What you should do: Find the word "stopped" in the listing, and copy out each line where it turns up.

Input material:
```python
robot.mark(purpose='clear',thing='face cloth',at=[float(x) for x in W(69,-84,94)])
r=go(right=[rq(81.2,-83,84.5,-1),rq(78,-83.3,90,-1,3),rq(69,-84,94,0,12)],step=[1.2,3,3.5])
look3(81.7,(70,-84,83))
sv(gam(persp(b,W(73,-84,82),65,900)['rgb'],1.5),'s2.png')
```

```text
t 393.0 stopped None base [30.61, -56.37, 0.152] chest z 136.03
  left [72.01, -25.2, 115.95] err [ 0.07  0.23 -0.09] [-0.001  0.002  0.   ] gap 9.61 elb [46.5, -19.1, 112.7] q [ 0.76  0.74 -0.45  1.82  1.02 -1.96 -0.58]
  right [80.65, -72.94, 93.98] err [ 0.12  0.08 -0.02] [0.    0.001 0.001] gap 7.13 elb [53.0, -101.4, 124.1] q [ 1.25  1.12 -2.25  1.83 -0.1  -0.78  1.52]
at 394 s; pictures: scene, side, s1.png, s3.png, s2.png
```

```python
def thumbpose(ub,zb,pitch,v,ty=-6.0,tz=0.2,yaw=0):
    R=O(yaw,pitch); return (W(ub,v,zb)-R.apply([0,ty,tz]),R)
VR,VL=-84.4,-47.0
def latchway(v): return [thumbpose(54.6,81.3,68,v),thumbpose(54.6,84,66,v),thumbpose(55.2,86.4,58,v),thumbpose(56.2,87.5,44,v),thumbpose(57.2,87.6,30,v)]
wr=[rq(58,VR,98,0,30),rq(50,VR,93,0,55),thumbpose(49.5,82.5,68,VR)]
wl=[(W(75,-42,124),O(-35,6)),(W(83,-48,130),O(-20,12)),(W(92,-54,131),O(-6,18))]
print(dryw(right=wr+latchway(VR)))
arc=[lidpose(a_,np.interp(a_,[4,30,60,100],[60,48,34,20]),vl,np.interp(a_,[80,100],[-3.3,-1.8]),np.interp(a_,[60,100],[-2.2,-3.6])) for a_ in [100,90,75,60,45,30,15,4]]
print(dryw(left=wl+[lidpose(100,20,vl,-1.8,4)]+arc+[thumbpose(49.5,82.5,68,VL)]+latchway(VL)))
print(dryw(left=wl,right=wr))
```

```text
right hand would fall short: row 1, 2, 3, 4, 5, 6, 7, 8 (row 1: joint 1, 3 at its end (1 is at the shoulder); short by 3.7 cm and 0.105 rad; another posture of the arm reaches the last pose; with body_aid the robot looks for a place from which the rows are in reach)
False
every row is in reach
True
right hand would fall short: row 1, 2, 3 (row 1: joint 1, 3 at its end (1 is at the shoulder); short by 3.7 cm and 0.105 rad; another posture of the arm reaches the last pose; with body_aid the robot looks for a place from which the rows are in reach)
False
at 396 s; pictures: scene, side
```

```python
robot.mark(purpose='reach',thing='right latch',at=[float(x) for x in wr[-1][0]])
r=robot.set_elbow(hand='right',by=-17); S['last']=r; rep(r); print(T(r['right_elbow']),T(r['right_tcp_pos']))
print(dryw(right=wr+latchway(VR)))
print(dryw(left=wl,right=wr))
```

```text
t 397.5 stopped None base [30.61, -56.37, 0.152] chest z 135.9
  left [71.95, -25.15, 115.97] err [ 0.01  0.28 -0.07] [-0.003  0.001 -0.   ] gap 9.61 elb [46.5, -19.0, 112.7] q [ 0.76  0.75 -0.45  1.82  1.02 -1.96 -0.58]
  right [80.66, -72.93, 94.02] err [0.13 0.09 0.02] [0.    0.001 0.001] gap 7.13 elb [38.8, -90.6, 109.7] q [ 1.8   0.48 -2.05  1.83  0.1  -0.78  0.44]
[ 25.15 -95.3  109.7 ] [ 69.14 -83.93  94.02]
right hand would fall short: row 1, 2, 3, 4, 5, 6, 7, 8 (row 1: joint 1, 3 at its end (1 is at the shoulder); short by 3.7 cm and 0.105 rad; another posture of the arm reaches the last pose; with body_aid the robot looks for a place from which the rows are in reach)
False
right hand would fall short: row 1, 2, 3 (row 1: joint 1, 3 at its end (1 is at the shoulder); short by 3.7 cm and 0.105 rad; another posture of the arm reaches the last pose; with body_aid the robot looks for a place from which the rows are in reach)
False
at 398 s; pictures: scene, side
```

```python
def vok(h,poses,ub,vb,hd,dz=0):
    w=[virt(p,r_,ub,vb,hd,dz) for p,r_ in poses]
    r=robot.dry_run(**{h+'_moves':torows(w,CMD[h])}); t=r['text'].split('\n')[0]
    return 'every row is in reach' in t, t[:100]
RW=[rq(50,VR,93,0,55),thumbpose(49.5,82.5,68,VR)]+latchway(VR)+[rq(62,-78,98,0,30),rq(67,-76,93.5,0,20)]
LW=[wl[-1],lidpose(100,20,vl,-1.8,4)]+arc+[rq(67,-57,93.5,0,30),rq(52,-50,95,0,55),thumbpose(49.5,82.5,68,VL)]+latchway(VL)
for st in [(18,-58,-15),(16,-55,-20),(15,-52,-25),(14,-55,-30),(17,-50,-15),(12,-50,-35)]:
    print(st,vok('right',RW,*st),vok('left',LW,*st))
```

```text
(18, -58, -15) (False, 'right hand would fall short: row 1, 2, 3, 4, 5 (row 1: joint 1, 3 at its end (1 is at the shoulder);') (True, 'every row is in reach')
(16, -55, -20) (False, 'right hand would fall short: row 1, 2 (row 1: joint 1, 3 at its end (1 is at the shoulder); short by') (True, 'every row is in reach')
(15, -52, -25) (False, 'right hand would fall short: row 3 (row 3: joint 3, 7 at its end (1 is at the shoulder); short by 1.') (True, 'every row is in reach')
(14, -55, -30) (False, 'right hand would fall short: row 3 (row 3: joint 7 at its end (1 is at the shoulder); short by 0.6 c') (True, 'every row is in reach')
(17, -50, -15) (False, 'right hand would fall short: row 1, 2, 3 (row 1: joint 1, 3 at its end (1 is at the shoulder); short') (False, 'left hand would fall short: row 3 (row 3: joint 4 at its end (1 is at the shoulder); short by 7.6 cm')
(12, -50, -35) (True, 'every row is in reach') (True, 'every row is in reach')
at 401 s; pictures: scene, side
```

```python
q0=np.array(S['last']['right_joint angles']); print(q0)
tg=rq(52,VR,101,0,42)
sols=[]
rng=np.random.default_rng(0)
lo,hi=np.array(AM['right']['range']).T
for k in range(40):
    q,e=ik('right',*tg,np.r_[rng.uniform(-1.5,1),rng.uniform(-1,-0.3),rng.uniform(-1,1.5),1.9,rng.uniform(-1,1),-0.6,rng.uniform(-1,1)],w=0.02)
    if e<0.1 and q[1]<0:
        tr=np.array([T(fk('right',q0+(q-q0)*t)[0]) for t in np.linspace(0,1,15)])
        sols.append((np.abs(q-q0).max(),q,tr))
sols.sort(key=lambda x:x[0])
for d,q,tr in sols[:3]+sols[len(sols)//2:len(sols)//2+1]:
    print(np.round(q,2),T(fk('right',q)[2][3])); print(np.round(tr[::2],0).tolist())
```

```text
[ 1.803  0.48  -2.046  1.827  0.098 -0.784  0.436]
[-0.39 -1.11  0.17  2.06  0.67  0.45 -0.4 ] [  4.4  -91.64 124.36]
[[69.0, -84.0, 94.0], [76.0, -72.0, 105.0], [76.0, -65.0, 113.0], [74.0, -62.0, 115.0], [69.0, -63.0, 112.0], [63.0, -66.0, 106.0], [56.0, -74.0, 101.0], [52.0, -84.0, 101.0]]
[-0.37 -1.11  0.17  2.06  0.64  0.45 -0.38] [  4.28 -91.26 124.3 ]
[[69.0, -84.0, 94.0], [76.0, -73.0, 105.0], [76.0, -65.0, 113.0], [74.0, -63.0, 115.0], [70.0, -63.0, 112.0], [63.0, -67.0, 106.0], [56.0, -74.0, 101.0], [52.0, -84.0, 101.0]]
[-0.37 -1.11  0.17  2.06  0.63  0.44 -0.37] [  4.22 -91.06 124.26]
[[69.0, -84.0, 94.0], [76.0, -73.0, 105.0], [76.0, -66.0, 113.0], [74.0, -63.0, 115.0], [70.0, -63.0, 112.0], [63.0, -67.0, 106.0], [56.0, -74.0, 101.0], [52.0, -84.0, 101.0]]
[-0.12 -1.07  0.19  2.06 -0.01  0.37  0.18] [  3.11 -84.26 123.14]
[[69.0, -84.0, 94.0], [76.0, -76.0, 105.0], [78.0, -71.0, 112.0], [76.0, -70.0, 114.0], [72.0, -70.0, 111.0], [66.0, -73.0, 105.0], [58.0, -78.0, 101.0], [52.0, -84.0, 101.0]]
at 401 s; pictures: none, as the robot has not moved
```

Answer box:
t 393.0 stopped None base [30.61, -56.37, 0.152] chest z 136.03
t 397.5 stopped None base [30.61, -56.37, 0.152] chest z 135.9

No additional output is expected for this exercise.